Di tengah kepentingan ekonomi yang terus mendesak pembangunan wisata, Dedi menegaskan bahwa ada batas yang tidak boleh dilanggar: keseimbangan ekosistem dan keselamatan warga.
“Masak alam kayak gini aja diganggu? Kita harusnya belajar dari bencana-bencana sebelumnya. Ini bukan sekadar soal pariwisata, tapi soal kehidupan,” lanjutnya, sembari menatap ke arah sungai yang kini dipenuhi lumpur dari material longsor.
Dampak dari kerusakan ini tidak hanya dirasakan di kawasan Puncak Bogor, tetapi juga menghantam Jakarta, Depok, dan Bekasi.

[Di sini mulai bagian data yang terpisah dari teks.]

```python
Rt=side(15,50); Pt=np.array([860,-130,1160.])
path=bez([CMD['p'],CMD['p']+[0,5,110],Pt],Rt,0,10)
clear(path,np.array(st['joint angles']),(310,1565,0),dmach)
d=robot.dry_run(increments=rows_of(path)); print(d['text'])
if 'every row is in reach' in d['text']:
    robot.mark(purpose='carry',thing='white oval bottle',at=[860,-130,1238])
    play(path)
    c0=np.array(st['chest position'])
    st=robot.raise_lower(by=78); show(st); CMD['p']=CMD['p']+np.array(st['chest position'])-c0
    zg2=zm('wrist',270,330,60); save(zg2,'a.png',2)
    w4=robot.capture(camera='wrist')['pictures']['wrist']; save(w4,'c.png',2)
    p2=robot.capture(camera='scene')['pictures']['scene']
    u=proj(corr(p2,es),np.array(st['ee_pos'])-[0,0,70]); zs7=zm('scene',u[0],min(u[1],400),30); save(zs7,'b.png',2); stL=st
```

Dalam beberapa hari terakhir, hujan deras yang mengguyur menyebabkan banjir besar di wilayah Jabodetabek. Ribuan warga terdampak, rumah-rumah terendam, dan akses jalan lumpuh total.
Badan Penanggulangan Bencana Daerah (BPBD) melaporkan bahwa banjir di beberapa titik di Jakarta Selatan dan Jakarta Timur diperparah oleh sedimentasi lumpur yang terbawa dari kawasan hulu, termasuk Puncak Bogor.
Sementara itu, di Depok, genangan air setinggi satu meter memaksa ratusan warga mengungsi ke tempat yang lebih aman.
Bekasi pun mengalami nasib serupa, di mana banjir di perumahan-perumahan padat penduduk semakin meluas akibat air kiriman dari daerah hulu yang mengalami erosi parah.
“Ini bukan hanya bencana di satu tempat, tapi efek domino dari perusakan alam yang tidak terkendali,” ujar seorang warga korban banjir di Jakarta Timur yang rumahnya terendam hampir dua meter.
Dedi juga mempertanyakan siapa yang bertanggung jawab atas izin pembangunan di kawasan ini.
Saat mendapat jawaban bahwa izin tersebut dikeluarkan oleh bupati sebelumnya, ia dengan tegas meminta evaluasi ulang izin-izin yang berpotensi merusak lingkungan.